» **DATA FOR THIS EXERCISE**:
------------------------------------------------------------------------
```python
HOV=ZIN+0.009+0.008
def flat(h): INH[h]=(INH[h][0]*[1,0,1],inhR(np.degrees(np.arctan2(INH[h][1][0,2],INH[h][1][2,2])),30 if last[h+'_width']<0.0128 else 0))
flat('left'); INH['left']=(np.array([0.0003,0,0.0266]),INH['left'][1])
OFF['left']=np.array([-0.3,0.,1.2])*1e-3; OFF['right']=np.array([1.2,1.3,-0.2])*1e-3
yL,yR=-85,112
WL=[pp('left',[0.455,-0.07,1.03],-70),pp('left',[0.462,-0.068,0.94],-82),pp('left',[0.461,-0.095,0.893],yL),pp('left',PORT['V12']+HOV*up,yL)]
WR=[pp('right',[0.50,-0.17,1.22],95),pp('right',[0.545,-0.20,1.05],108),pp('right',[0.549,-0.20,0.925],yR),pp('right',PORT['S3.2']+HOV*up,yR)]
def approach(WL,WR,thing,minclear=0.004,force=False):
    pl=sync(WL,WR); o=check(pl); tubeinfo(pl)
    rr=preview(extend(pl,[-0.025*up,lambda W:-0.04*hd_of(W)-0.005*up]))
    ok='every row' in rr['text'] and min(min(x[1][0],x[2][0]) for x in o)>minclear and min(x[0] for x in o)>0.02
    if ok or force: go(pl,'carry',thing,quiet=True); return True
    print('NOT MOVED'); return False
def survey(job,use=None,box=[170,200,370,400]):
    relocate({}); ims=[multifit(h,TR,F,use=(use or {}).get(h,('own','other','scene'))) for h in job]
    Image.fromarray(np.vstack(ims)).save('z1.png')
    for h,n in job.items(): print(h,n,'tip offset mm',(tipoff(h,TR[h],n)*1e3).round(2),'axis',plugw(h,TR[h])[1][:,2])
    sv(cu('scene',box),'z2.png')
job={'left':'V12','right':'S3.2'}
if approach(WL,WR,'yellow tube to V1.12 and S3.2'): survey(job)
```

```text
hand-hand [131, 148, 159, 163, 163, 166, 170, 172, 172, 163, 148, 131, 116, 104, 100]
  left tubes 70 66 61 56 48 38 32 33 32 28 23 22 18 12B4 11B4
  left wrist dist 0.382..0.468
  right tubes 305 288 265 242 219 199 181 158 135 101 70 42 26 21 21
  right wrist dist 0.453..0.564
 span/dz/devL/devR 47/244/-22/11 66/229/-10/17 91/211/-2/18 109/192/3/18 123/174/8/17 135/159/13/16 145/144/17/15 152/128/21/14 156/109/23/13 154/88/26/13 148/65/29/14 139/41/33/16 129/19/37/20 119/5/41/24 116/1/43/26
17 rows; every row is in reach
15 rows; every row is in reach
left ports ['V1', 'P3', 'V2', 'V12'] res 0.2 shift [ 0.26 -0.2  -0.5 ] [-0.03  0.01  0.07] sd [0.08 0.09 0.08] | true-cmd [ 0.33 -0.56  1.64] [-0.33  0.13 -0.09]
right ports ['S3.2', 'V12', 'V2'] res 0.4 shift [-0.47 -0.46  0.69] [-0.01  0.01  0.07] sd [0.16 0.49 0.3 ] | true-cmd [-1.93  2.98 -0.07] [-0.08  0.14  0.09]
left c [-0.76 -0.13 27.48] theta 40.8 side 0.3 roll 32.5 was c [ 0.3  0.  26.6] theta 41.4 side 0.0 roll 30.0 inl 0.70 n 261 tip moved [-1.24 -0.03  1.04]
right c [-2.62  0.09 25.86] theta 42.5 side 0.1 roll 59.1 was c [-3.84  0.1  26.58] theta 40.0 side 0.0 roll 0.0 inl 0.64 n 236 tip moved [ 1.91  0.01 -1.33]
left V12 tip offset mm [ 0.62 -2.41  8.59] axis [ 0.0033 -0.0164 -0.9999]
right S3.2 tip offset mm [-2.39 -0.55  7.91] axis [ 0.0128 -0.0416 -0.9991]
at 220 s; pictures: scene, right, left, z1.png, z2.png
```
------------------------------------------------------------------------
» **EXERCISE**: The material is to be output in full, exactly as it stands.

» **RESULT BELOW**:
```python
HOV=ZIN+0.009+0.008
def flat(h): INH[h]=(INH[h][0]*[1,0,1],inhR(np.degrees(np.arctan2(INH[h][1][0,2],INH[h][1][2,2])),30 if last[h+'_width']<0.0128 else 0))
flat('left'); INH['left']=(np.array([0.0003,0,0.0266]),INH['left'][1])
OFF['left']=np.array([-0.3,0.,1.2])*1e-3; OFF['right']=np.array([1.2,1.3,-0.2])*1e-3
yL,yR=-85,112
WL=[pp('left',[0.455,-0.07,1.03],-70),pp('left',[0.462,-0.068,0.94],-82),pp('left',[0.461,-0.095,0.893],yL),pp('left',PORT['V12']+HOV*up,yL)]
WR=[pp('right',[0.50,-0.17,1.22],95),pp('right',[0.545,-0.20,1.05],108),pp('right',[0.549,-0.20,0.925],yR),pp('right',PORT['S3.2']+HOV*up,yR)]
def approach(WL,WR,thing,minclear=0.004,force=False):
    pl=sync(WL,WR); o=check(pl); tubeinfo(pl)
    rr=preview(extend(pl,[-0.025*up,lambda W:-0.04*hd_of(W)-0.005*up]))
    ok='every row' in rr['text'] and min(min(x[1][0],x[2][0]) for x in o)>minclear and min(x[0] for x in o)>0.02
    if ok or force: go(pl,'carry',thing,quiet=True); return True
    print('NOT MOVED'); return False
def survey(job,use=None,box=[170,200,370,400]):
    relocate({}); ims=[multifit(h,TR,F,use=(use or {}).get(h,('own','other','scene'))) for h in job]
    Image.fromarray(np.vstack(ims)).save('z1.png')
    for h,n in job.items(): print(h,n,'tip offset mm',(tipoff(h,TR[h],n)*1e3).round(2),'axis',plugw(h,TR[h])[1][:,2])
    sv(cu('scene',box),'z2.png')
job={'left':'V12','right':'S3.2'}
if approach(WL,WR,'yellow tube to V1.12 and S3.2'): survey(job)
```

```text
hand-hand [131, 148, 159, 163, 163, 166, 170, 172, 172, 163, 148, 131, 116, 104, 100]
  left tubes 70 66 61 56 48 38 32 33 32 28 23 22 18 12B4 11B4
  left wrist dist 0.382..0.468
  right tubes 305 288 265 242 219 199 181 158 135 101 70 42 26 21 21
  right wrist dist 0.453..0.564
 span/dz/devL/devR 47/244/-22/11 66/229/-10/17 91/211/-2/18 109/192/3/18 123/174/8/17 135/159/13/16 145/144/17/15 152/128/21/14 156/109/23/13 154/88/26/13 148/65/29/14 139/41/33/16 129/19/37/20 119/5/41/24 116/1/43/26
17 rows; every row is in reach
15 rows; every row is in reach
left ports ['V1', 'P3', 'V2', 'V12'] res 0.2 shift [ 0.26 -0.2  -0.5 ] [-0.03  0.01  0.07] sd [0.08 0.09 0.08] | true-cmd [ 0.33 -0.56  1.64] [-0.33  0.13 -0.09]
right ports ['S3.2', 'V12', 'V2'] res 0.4 shift [-0.47 -0.46  0.69] [-0.01  0.01  0.07] sd [0.16 0.49 0.3 ] | true-cmd [-1.93  2.98 -0.07] [-0.08  0.14  0.09]
left c [-0.76 -0.13 27.48] theta 40.8 side 0.3 roll 32.5 was c [ 0.3  0.  26.6] theta 41.4 side 0.0 roll 30.0 inl 0.70 n 261 tip moved [-1.24 -0.03  1.04]
right c [-2.62  0.09 25.86] theta 42.5 side 0.1 roll 59.1 was c [-3.84  0.1  26.58] theta 40.0 side 0.0 roll 0.0 inl 0.64 n 236 tip moved [ 1.91  0.01 -1.33]
left V12 tip offset mm [ 0.62 -2.41  8.59] axis [ 0.0033 -0.0164 -0.9999]
right S3.2 tip offset mm [-2.39 -0.55  7.91] axis [ 0.0128 -0.0416 -0.9991]
at 220 s; pictures: scene, right, left, z1.png, z2.png
```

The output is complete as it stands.